Federal Grant gives millions to develop mental health professionals at Fisher



After the mental toll of the COVID-19 pandemic, St. John Fisher College was awarded a new $1.8 million federal grant to promote the Mental Health Counseling and Psychiatric Mental Health Nurse Practitioner master’s degree program.

The grant has two major goals: to create the capacity in the community for integrated care, for young people and underrepresented care, and for mental health people and primary care providers to begin working together as a team. 

Matthew Cieplicki, SGA Senator for the Wegmans School of Nursing believes that more “diversity represented can allow people to feel more accepted in their care,” while the current system has built-in structural inequalities. An increase in diversity would allow for care that is both more “natural and relatable” according to Cieplicki. This grant will allow Fisher to take on a proactive approach that Ciepliki believes could both save lives and foster important conversations.

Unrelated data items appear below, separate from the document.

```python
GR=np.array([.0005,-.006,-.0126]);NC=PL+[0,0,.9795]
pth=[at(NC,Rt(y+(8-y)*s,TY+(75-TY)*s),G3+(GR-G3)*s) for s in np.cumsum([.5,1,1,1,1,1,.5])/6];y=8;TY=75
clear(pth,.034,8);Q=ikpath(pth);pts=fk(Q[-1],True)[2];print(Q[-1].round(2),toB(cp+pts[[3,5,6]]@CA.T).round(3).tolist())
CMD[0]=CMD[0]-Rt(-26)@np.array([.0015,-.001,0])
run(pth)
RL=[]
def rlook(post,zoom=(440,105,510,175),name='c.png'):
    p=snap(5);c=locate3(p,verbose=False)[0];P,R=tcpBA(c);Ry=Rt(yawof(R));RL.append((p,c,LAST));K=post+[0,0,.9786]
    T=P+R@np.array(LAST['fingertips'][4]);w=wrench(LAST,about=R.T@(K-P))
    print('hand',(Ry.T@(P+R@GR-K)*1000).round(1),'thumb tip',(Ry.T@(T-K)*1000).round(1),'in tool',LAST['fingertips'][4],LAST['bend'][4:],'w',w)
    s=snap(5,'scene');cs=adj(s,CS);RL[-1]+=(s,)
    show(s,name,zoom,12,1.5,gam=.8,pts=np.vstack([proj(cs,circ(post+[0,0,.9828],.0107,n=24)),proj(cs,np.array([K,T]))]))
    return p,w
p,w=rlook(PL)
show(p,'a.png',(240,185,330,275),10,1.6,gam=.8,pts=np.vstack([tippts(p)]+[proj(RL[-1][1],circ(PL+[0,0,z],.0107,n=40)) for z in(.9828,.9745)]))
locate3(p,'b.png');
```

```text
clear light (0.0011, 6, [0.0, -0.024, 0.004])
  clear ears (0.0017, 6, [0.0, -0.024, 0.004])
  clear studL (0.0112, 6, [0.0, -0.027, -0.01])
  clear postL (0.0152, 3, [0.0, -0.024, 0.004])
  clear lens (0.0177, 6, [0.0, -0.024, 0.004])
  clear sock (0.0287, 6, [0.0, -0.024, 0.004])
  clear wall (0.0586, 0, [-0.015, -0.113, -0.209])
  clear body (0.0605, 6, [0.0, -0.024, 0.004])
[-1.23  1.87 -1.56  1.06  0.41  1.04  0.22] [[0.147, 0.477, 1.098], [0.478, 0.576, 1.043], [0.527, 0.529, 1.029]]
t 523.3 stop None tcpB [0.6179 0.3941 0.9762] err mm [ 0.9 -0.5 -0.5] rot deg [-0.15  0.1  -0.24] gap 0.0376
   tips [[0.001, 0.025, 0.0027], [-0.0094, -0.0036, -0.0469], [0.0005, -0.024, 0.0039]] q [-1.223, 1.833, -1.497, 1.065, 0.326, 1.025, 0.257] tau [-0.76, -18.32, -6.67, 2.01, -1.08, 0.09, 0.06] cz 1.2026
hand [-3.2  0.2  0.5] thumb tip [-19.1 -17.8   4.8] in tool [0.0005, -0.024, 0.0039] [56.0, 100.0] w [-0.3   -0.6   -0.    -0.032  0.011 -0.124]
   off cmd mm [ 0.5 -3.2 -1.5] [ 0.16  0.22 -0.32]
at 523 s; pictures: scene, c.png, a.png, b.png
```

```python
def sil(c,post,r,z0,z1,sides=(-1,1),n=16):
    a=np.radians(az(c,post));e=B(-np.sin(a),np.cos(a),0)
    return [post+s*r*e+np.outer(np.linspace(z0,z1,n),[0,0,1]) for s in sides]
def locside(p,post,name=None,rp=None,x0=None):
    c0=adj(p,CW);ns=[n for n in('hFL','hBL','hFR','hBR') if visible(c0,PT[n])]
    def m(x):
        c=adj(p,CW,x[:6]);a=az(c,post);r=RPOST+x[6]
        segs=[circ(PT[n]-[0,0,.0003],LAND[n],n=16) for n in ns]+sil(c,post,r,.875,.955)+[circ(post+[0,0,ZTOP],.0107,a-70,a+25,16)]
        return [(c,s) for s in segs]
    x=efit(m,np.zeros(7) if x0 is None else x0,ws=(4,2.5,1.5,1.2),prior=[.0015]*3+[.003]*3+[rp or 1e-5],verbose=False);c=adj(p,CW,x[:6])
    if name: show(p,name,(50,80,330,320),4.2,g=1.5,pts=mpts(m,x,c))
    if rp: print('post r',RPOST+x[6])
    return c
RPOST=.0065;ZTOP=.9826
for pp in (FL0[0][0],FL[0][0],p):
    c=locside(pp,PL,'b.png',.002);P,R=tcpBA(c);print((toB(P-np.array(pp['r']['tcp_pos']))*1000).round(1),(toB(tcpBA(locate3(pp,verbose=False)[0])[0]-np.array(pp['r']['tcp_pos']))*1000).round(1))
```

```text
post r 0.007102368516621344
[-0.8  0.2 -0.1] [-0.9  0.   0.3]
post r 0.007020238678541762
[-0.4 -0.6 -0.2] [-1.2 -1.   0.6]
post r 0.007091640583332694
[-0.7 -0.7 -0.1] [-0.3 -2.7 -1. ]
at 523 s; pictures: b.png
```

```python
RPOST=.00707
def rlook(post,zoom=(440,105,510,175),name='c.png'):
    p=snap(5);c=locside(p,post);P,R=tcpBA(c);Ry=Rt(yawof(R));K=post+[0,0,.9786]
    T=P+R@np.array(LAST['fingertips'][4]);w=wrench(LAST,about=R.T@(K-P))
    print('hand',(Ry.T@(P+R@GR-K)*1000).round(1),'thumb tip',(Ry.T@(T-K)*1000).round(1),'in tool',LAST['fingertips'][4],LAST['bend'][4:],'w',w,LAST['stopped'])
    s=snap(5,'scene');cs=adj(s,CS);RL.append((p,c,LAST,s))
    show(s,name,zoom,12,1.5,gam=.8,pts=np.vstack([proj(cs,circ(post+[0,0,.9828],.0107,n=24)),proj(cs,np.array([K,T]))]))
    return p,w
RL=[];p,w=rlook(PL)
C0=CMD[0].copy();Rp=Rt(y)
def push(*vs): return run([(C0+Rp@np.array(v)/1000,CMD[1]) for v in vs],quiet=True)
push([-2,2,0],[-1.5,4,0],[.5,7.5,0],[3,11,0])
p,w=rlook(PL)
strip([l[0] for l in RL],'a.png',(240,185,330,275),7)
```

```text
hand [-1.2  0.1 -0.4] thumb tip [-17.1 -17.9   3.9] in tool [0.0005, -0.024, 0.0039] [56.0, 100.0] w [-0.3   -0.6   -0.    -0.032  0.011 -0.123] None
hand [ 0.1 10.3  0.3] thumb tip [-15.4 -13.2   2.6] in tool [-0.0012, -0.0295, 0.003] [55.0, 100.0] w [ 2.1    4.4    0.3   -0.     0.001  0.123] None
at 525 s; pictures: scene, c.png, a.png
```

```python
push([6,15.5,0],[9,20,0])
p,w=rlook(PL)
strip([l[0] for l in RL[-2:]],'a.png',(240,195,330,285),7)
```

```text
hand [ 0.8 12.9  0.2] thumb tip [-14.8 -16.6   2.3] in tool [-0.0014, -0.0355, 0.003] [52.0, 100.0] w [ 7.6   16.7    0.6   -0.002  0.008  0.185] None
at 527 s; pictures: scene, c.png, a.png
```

 Dr. Robert Rice helped to apply for the grants and is an Associate Professor in the Mental Health Counseling Program here at Fisher. He clarified that most of the money will go directly to students in these programs. Any student who does placement at an integrated setting will receive $10,000 toward tuition. The school hopes that this will allow for people from underrepresented communities who may not have been able to afford it to attend Fisher. Rice hopes this will allow Fisher to have “more people from underrepresented communities who may not have been able to attend Fisher and better mirror the populations we are trying to serve”.  “I hope that students are excited– excited about the opportunity to be ahead of the curve and learn new skills on the cutting edge of where the field is going”.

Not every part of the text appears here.